A partir das observações anteriores segue-se que quando se é feito a referência ao objeto da metafísica não deve ser considerado como algo mais ou menos comparável com o objeto específico desta ou daquela ciência. Segue-se também que o objeto em questão deve ser sempre absolutamente o mesmo e de maneira alguma poderá ser algo que mude ou que esteja sujeito às influências de tempo e lugar; o contingente, o acidental e a variável pertence essencialmente ao domínio individual; que são características que necessariamente condicionam coisas individuais como tal, ou, para sendo ainda mais preciso, as condições do aspecto individual das coisas em suas modalidades múltiplas. Onde a metafísica está em questão, tudo aquilo que esteja susceptível a alterar-se com o tempo e o lugar, por um lado, é uma forma de expressão, isto é, as formas mais ou menos externas que a metafísica pode assumir e que pode ser indefinidamente variadas, e por outro lado, mostra o grau de conhecimento ou ignorância na forma em que é encontrada entre os homens; mas a metafísica em si permanece fundamentalmente inalterável, sempre a mesma, pois seu objeto é um em sua essência, ou para ser mais exato, "sem dualidade", como os hindus colocam, e esse objeto, novamente pelo simples fato de se encontrar "além da natureza", também está além de toda mudança: os árabes expressam isto dizendo que "a doutrina da Unicidade é uma”.

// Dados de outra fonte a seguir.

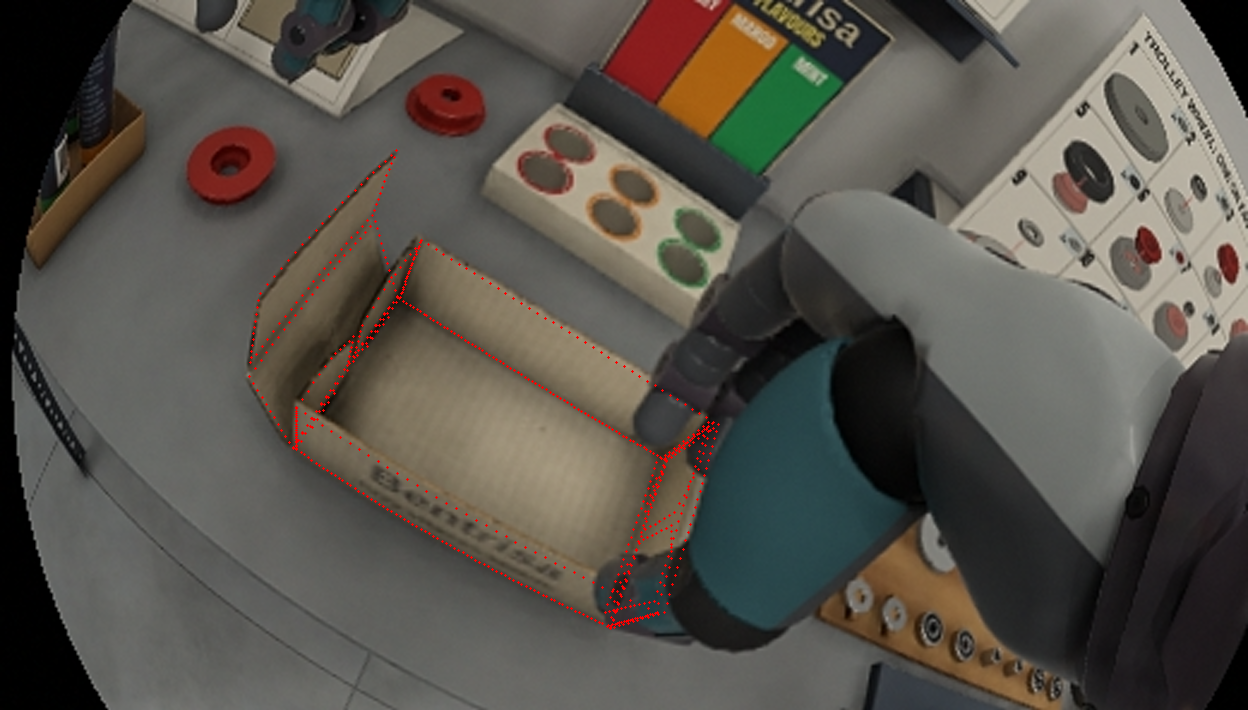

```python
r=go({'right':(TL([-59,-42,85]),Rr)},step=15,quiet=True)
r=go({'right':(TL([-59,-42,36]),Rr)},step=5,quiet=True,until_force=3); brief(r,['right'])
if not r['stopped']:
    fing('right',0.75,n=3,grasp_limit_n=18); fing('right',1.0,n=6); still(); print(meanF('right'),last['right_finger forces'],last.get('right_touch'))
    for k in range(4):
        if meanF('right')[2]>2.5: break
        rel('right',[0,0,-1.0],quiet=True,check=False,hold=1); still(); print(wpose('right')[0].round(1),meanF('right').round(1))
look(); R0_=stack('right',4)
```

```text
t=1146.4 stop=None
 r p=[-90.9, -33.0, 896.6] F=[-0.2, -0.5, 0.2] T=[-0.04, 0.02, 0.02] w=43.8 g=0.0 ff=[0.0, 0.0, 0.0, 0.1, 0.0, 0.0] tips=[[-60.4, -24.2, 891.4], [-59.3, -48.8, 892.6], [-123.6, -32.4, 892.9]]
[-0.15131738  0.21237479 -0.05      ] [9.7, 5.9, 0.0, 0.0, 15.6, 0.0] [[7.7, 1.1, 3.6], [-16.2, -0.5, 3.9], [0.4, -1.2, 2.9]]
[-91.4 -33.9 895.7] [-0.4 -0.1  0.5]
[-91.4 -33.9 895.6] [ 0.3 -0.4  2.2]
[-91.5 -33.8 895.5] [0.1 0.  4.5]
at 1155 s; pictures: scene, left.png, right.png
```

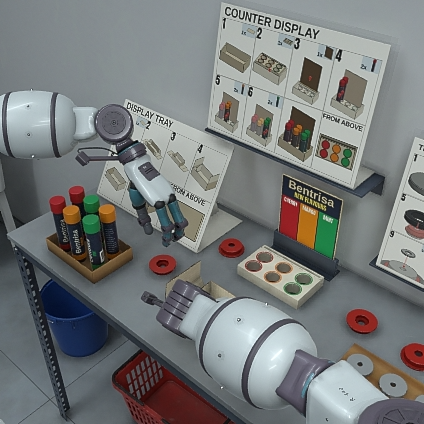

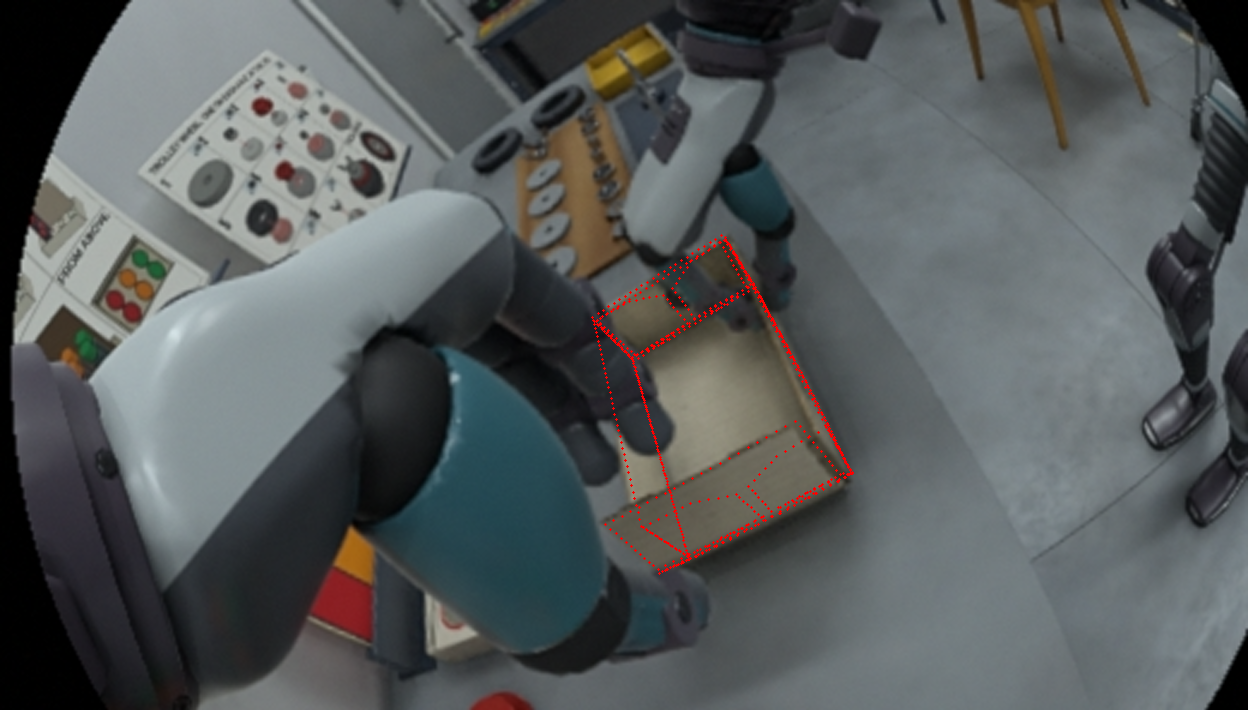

Seguindo a mesma linha de argumentação, podemos acrescentar que é absolutamente impossível fazer qualquer "descoberta" na metafísica, pois um tipo de conhecimento que não exige uso de meio especializado ou externo de investigação, tudo que for possível de ser conhecido pode ter sido conhecido por determinadas pessoas em todo e qualquer período; e isso, de fato, emerge claramente a partir de um estudo profundo das doutrinas metafísicas tradicionais. Além disso, mesmo admitindo que as noções de evolução e progresso pode ter um certo valor relativo em biologia e sociologia - embora isso longe de ter sido provado - é contudo certo que eles não podem encontrar um lugar na metafísica; além disso, essas ideias são completamente estranhas para os orientais, assim como estranhas até mesmo para os ocidentais até quase o final do século XVIII, embora as pessoas no Ocidente já as tomam como certas de que elas são fundamentais para pensamento humano. Isto implica também, deve se notar, uma condenação formal de qualquer tentativa em aplicar o "método histórico" para a ordem metafísica; na verdade, o ponto de vista metafísico é, em si, radicalmente oposto ao ponto de vista histórico, ou aquilo que se passa por tal, e essa oposição aumenta não só em questão de método, mas também, o que é muito mais importante, a uma verdadeira questão de princípio, uma vez que o ponto de vista metafísico, em sua imutabilidade essencial, é a própria negação das noções de evolução e progresso. Pode-se dizer, de fato, que a metafísica só pode ser estudada metafisicamente. Não serão encontradas contingências, tais como influências individuais, que são rigorosamente inexistentes deste ponto de vista e que possa afetar a doutrina de qualquer forma; o último, sendo da ordem universal, é, assim, essencialmente supra-individual, e necessariamente permanece intocado por tais influências. Mesmo circunstâncias de tempo e espaço, temos de repetir, só pode afetar a expressão externa, mas não a essência da doutrina; além disso, não pode haver nenhuma questão aqui, como aquelas encontradas nas ordens relativas e contingentes de "crenças" ou "opiniões" que são mais ou menos variáveis e estão mudando precisamente porque são mais ou menos abertas para dúvidas; o conhecimento metafísico implica essencialmente na certeza permanente e imutável.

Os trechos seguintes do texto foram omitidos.